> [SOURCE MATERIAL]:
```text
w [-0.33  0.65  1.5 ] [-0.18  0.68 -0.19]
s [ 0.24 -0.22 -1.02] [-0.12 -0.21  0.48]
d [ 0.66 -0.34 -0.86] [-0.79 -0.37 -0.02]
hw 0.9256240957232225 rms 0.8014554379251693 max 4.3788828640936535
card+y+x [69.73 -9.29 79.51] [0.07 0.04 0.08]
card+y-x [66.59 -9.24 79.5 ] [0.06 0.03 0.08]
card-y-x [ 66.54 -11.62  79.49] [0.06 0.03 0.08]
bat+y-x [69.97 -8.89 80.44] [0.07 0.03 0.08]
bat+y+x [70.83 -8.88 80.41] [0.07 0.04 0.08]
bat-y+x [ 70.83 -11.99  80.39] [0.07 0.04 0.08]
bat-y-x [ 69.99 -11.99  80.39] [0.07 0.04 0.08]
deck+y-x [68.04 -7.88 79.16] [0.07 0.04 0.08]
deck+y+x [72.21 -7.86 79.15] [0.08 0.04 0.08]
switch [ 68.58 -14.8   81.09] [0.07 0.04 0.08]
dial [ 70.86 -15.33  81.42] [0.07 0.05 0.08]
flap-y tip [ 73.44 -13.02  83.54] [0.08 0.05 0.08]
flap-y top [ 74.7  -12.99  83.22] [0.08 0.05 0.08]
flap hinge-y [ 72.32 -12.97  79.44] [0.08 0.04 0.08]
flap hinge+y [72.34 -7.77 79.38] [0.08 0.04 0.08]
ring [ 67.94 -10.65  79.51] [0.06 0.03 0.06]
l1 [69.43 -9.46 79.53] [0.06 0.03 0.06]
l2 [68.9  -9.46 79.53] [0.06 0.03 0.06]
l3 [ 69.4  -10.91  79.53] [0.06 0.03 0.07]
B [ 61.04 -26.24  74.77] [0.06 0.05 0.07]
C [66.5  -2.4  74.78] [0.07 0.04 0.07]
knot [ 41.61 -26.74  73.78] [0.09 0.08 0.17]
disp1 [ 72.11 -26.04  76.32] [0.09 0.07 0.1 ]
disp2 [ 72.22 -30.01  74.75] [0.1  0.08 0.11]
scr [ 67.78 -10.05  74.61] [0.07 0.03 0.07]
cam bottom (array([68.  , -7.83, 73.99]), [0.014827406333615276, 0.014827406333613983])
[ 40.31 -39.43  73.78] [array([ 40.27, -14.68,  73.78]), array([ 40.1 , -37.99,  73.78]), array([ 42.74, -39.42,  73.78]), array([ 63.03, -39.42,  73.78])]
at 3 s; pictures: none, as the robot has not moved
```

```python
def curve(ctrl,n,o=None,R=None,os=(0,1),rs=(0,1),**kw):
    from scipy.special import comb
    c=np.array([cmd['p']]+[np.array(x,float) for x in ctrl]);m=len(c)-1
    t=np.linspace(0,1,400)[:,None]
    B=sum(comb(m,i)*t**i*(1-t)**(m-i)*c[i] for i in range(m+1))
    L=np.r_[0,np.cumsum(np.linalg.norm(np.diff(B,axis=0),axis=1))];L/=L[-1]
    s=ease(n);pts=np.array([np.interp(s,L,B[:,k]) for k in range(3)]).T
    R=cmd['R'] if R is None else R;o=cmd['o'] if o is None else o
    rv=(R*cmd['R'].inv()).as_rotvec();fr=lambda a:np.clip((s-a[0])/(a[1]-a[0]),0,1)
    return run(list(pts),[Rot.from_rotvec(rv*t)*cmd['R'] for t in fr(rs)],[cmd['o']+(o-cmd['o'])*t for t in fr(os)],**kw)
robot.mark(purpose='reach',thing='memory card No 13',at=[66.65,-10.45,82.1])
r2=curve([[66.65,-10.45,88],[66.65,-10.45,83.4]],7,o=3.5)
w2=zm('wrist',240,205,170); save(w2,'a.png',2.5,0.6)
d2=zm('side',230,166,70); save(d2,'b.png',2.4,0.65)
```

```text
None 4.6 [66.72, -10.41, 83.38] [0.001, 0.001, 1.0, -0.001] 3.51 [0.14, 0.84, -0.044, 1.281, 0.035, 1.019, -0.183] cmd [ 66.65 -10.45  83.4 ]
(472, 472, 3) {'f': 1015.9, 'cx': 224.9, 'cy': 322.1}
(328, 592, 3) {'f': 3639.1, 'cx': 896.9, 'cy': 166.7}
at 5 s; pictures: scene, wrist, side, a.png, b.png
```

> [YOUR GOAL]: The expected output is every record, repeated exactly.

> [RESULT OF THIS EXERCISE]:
```text
w [-0.33  0.65  1.5 ] [-0.18  0.68 -0.19]
s [ 0.24 -0.22 -1.02] [-0.12 -0.21  0.48]
d [ 0.66 -0.34 -0.86] [-0.79 -0.37 -0.02]
hw 0.9256240957232225 rms 0.8014554379251693 max 4.3788828640936535
card+y+x [69.73 -9.29 79.51] [0.07 0.04 0.08]
card+y-x [66.59 -9.24 79.5 ] [0.06 0.03 0.08]
card-y-x [ 66.54 -11.62  79.49] [0.06 0.03 0.08]
bat+y-x [69.97 -8.89 80.44] [0.07 0.03 0.08]
bat+y+x [70.83 -8.88 80.41] [0.07 0.04 0.08]
bat-y+x [ 70.83 -11.99  80.39] [0.07 0.04 0.08]
bat-y-x [ 69.99 -11.99  80.39] [0.07 0.04 0.08]
deck+y-x [68.04 -7.88 79.16] [0.07 0.04 0.08]
deck+y+x [72.21 -7.86 79.15] [0.08 0.04 0.08]
switch [ 68.58 -14.8   81.09] [0.07 0.04 0.08]
dial [ 70.86 -15.33  81.42] [0.07 0.05 0.08]
flap-y tip [ 73.44 -13.02  83.54] [0.08 0.05 0.08]
flap-y top [ 74.7  -12.99  83.22] [0.08 0.05 0.08]
flap hinge-y [ 72.32 -12.97  79.44] [0.08 0.04 0.08]
flap hinge+y [72.34 -7.77 79.38] [0.08 0.04 0.08]
ring [ 67.94 -10.65  79.51] [0.06 0.03 0.06]
l1 [69.43 -9.46 79.53] [0.06 0.03 0.06]
l2 [68.9  -9.46 79.53] [0.06 0.03 0.06]
l3 [ 69.4  -10.91  79.53] [0.06 0.03 0.07]
B [ 61.04 -26.24  74.77] [0.06 0.05 0.07]
C [66.5  -2.4  74.78] [0.07 0.04 0.07]
knot [ 41.61 -26.74  73.78] [0.09 0.08 0.17]
disp1 [ 72.11 -26.04  76.32] [0.09 0.07 0.1 ]
disp2 [ 72.22 -30.01  74.75] [0.1  0.08 0.11]
scr [ 67.78 -10.05  74.61] [0.07 0.03 0.07]
cam bottom (array([68.  , -7.83, 73.99]), [0.014827406333615276, 0.014827406333613983])
[ 40.31 -39.43  73.78] [array([ 40.27, -14.68,  73.78]), array([ 40.1 , -37.99,  73.78]), array([ 42.74, -39.42,  73.78]), array([ 63.03, -39.42,  73.78])]
at 3 s; pictures: none, as the robot has not moved
```

```python
def curve(ctrl,n,o=None,R=None,os=(0,1),rs=(0,1),**kw):
    from scipy.special import comb
    c=np.array([cmd['p']]+[np.array(x,float) for x in ctrl]);m=len(c)-1
    t=np.linspace(0,1,400)[:,None]
    B=sum(comb(m,i)*t**i*(1-t)**(m-i)*c[i] for i in range(m+1))
    L=np.r_[0,np.cumsum(np.linalg.norm(np.diff(B,axis=0),axis=1))];L/=L[-1]
    s=ease(n);pts=np.array([np.interp(s,L,B[:,k]) for k in range(3)]).T
    R=cmd['R'] if R is None else R;o=cmd['o'] if o is None else o
    rv=(R*cmd['R'].inv()).as_rotvec();fr=lambda a:np.clip((s-a[0])/(a[1]-a[0]),0,1)
    return run(list(pts),[Rot.from_rotvec(rv*t)*cmd['R'] for t in fr(rs)],[cmd['o']+(o-cmd['o'])*t for t in fr(os)],**kw)
robot.mark(purpose='reach',thing='memory card No 13',at=[66.65,-10.45,82.1])
r2=curve([[66.65,-10.45,88],[66.65,-10.45,83.4]],7,o=3.5)
w2=zm('wrist',240,205,170); save(w2,'a.png',2.5,0.6)
d2=zm('side',230,166,70); save(d2,'b.png',2.4,0.65)
```

```text
None 4.6 [66.72, -10.41, 83.38] [0.001, 0.001, 1.0, -0.001] 3.51 [0.14, 0.84, -0.044, 1.281, 0.035, 1.019, -0.183] cmd [ 66.65 -10.45  83.4 ]
(472, 472, 3) {'f': 1015.9, 'cx': 224.9, 'cy': 322.1}
(328, 592, 3) {'f': 3639.1, 'cx': 896.9, 'cy': 166.7}
at 5 s; pictures: scene, wrist, side, a.png, b.png
```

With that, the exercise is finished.